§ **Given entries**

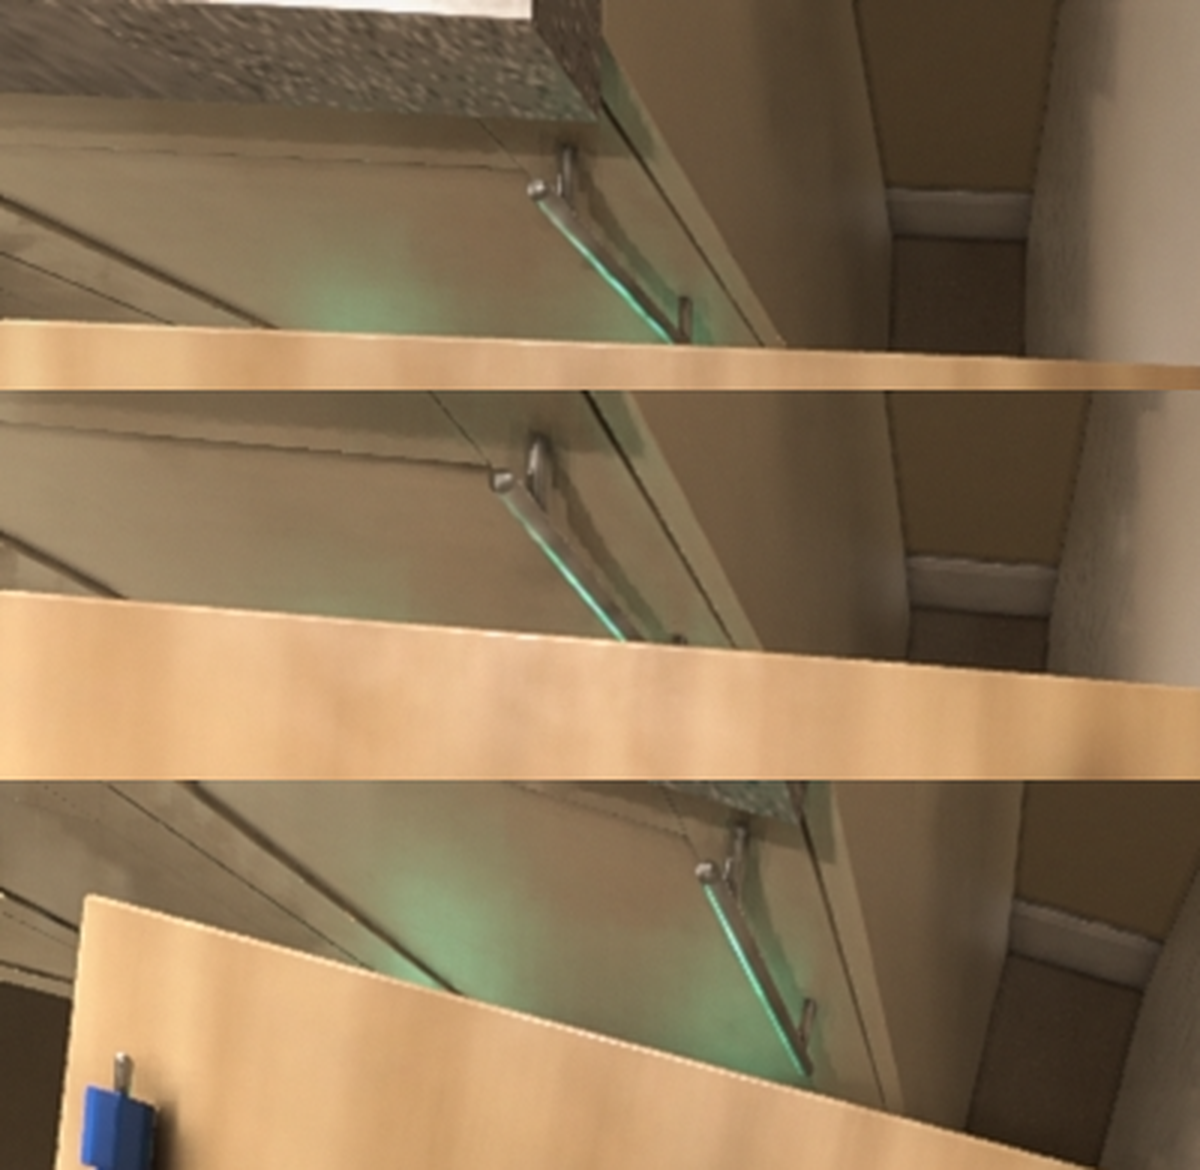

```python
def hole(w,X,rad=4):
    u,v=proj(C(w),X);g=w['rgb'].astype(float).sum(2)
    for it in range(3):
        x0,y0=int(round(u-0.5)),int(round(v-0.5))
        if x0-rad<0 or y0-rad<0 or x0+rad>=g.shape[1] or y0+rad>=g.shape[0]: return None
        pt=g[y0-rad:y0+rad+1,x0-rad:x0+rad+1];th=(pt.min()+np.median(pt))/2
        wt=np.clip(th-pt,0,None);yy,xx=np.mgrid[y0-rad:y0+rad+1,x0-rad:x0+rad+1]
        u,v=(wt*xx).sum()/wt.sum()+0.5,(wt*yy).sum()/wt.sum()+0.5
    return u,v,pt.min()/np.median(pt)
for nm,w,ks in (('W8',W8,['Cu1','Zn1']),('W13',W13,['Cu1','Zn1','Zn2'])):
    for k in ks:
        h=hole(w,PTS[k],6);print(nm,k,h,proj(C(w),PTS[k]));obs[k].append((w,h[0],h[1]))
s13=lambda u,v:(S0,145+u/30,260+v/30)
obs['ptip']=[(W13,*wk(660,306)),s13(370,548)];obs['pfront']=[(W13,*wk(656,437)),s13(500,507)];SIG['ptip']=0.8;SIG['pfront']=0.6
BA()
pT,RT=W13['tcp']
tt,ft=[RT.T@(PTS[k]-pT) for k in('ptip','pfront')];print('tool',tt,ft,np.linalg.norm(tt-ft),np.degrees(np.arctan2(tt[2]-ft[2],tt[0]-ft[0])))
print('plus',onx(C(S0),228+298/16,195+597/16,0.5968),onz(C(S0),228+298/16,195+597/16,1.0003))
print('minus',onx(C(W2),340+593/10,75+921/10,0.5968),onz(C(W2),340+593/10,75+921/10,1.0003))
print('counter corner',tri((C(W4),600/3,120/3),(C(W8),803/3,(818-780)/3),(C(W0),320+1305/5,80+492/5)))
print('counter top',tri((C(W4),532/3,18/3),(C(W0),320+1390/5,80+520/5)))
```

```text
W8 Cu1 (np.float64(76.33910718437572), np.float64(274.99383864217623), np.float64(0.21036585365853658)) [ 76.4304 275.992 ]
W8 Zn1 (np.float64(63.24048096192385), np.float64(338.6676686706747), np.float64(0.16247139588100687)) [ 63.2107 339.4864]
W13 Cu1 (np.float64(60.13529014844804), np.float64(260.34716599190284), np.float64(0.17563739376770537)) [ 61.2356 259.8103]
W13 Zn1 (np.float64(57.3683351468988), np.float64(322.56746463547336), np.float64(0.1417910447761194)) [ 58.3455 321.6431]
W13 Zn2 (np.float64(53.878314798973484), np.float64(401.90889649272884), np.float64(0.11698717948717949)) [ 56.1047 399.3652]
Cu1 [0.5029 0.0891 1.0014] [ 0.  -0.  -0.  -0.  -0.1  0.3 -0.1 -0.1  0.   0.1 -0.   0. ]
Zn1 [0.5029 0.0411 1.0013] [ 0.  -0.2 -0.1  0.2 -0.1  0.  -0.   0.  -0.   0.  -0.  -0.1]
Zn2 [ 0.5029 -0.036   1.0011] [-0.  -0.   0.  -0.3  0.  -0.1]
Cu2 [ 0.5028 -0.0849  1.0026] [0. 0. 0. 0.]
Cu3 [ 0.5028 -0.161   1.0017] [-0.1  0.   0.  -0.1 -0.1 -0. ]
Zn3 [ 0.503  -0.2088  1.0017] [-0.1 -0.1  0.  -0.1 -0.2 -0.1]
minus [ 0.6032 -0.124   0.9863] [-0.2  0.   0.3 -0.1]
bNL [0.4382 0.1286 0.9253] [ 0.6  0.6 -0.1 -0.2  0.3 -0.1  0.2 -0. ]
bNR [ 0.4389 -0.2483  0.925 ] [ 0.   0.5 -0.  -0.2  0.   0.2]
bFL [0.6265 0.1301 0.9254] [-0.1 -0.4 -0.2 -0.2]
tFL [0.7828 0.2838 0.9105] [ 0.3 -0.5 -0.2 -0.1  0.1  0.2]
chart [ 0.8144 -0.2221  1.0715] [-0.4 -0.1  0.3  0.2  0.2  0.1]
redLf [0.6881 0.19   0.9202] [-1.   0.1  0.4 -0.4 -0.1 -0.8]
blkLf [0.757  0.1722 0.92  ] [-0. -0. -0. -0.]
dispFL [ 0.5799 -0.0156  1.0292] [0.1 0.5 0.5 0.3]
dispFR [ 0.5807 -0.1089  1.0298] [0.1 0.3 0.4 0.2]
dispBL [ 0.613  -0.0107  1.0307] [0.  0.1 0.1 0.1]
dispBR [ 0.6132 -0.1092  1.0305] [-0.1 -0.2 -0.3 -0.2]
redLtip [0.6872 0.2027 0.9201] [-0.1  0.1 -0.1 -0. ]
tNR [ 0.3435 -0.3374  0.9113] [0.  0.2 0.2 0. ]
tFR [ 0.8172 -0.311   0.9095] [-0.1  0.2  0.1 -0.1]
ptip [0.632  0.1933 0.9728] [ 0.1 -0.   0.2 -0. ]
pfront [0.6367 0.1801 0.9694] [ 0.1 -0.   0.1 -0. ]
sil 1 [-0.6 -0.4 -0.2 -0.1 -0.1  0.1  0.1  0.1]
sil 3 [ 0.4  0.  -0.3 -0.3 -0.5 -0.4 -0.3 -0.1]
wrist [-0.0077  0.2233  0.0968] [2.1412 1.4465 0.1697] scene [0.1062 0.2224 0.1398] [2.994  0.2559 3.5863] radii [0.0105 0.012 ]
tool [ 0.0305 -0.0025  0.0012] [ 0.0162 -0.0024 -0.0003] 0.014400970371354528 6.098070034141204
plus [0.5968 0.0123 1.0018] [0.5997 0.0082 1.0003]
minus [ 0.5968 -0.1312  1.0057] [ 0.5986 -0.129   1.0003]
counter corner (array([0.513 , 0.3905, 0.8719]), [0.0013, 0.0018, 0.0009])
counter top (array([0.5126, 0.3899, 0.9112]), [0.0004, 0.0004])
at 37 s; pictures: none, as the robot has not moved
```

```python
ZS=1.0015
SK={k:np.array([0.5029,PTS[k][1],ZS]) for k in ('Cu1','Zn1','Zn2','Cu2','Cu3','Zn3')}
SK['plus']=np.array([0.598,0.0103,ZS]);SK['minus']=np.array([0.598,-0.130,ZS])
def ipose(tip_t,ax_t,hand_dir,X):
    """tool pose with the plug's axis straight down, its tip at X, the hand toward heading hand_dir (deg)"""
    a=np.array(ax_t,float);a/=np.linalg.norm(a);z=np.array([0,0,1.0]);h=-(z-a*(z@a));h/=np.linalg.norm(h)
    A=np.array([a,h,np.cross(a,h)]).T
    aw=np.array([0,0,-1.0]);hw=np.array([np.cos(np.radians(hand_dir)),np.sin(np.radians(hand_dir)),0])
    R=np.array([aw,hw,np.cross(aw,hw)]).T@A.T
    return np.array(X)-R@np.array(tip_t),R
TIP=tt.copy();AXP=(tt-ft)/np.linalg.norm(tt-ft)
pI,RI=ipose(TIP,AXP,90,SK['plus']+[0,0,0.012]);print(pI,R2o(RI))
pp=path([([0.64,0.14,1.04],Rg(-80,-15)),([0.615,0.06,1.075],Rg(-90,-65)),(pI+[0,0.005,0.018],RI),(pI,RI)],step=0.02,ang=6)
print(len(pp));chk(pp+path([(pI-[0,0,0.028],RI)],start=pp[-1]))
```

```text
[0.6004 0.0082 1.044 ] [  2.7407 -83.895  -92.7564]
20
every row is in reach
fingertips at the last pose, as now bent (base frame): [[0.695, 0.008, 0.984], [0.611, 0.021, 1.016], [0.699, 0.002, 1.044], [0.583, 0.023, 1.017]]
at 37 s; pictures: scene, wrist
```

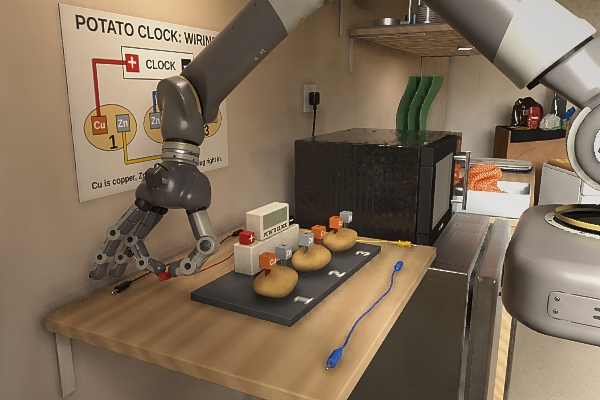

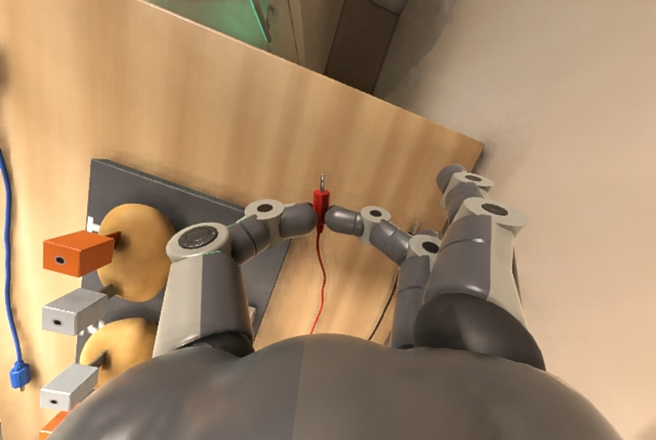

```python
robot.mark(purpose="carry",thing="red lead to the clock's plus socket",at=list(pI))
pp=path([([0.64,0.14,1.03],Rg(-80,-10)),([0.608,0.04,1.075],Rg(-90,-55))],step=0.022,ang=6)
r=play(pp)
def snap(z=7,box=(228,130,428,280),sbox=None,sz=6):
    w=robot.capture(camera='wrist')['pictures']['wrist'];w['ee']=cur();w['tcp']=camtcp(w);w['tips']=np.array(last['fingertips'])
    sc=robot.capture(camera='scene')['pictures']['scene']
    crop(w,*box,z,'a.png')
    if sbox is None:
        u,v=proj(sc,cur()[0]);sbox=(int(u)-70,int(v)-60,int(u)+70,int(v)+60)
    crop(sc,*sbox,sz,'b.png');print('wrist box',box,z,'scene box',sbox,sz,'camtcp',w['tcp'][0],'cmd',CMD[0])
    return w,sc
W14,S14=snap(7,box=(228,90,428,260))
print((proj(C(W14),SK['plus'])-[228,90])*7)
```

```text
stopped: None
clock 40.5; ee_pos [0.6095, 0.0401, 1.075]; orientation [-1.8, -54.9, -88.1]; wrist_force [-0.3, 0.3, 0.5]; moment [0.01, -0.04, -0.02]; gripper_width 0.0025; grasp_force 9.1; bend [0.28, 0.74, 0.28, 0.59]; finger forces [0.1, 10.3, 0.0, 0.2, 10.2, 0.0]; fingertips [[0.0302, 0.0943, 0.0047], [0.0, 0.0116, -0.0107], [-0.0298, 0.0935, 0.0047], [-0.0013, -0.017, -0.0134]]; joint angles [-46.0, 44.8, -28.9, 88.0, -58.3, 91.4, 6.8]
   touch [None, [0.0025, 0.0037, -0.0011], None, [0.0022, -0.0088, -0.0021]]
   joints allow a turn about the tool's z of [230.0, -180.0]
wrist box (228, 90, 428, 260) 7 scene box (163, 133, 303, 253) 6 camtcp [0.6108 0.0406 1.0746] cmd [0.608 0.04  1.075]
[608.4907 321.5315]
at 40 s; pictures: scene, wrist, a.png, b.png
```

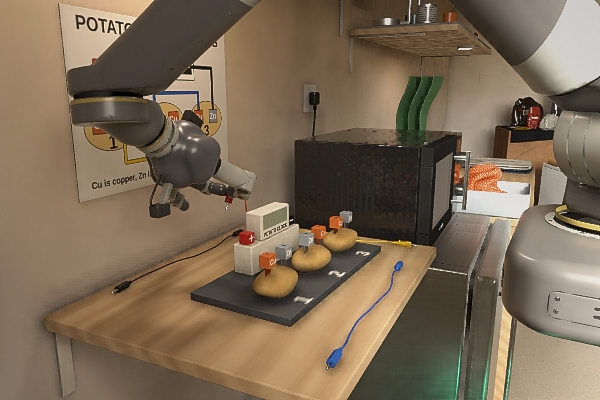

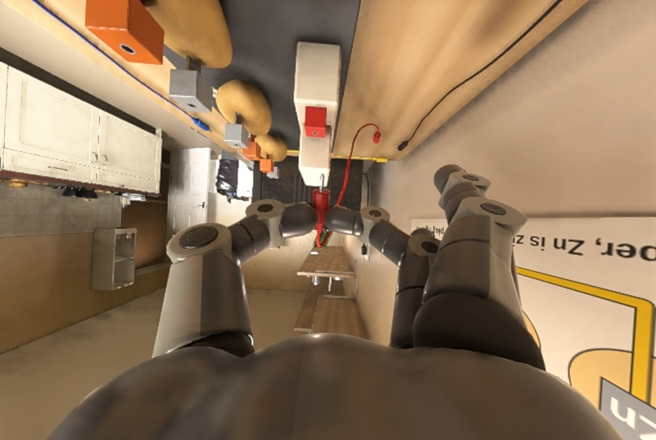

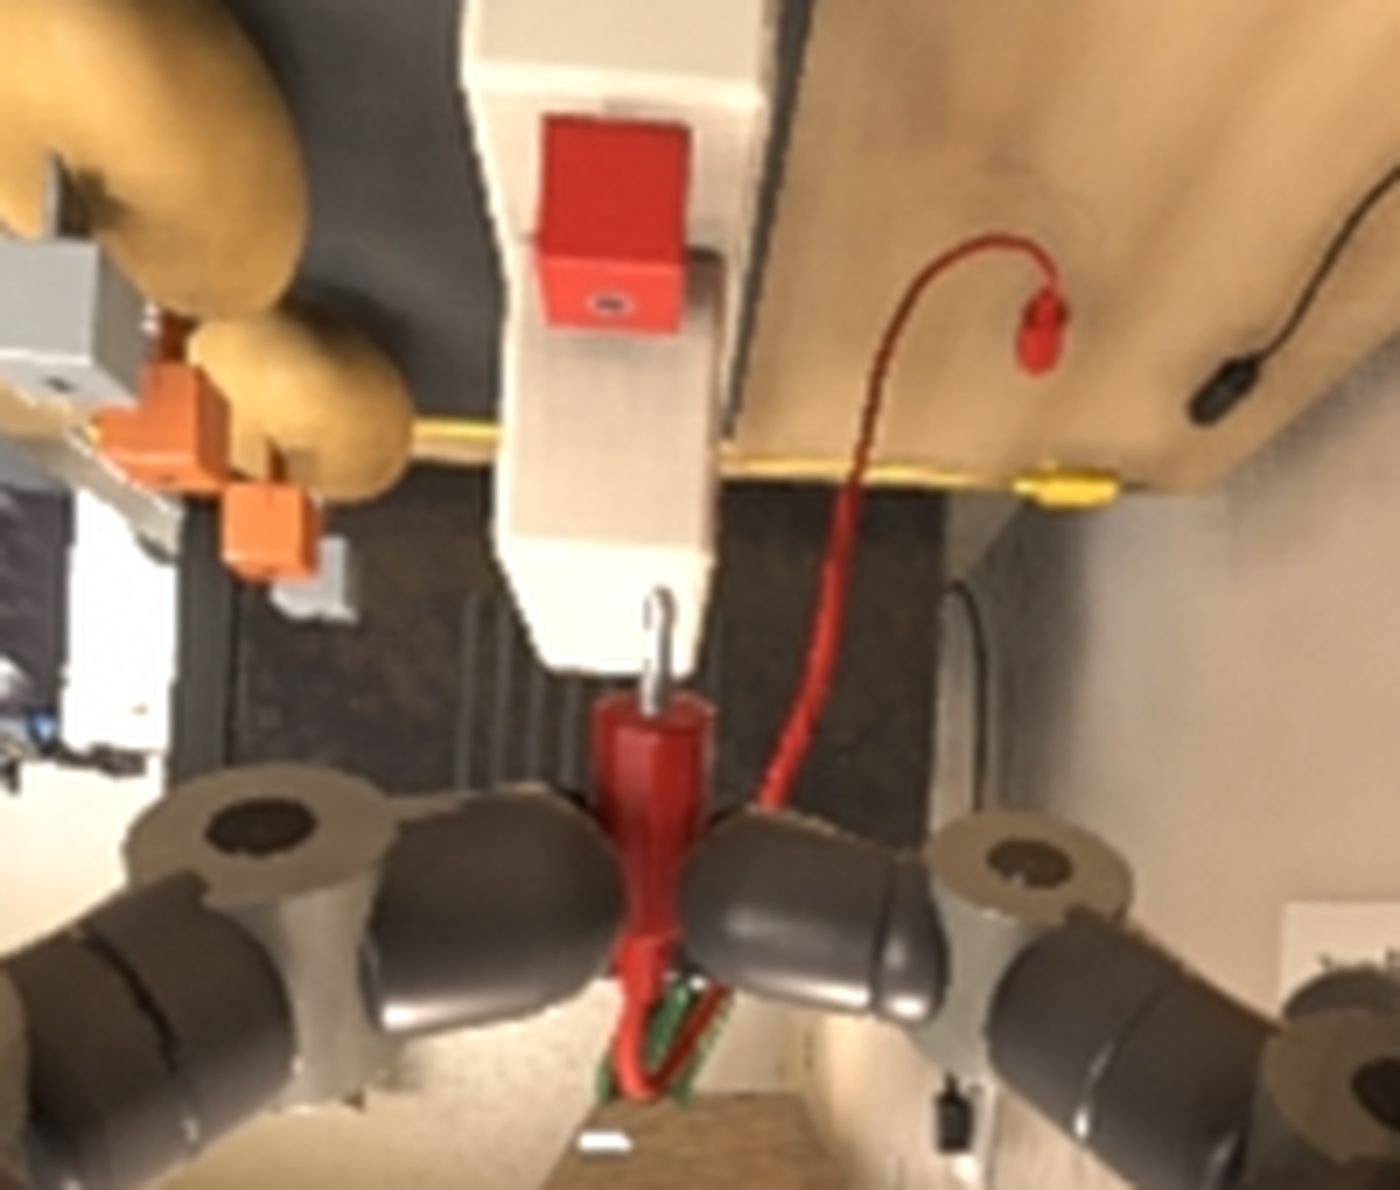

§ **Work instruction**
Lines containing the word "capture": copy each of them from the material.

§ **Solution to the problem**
    w=robot.capture(camera='wrist')['pictures']['wrist'];w['ee']=cur();w['tcp']=camtcp(w);w['tips']=np.array(last['fingertips'])
    sc=robot.capture(camera='scene')['pictures']['scene']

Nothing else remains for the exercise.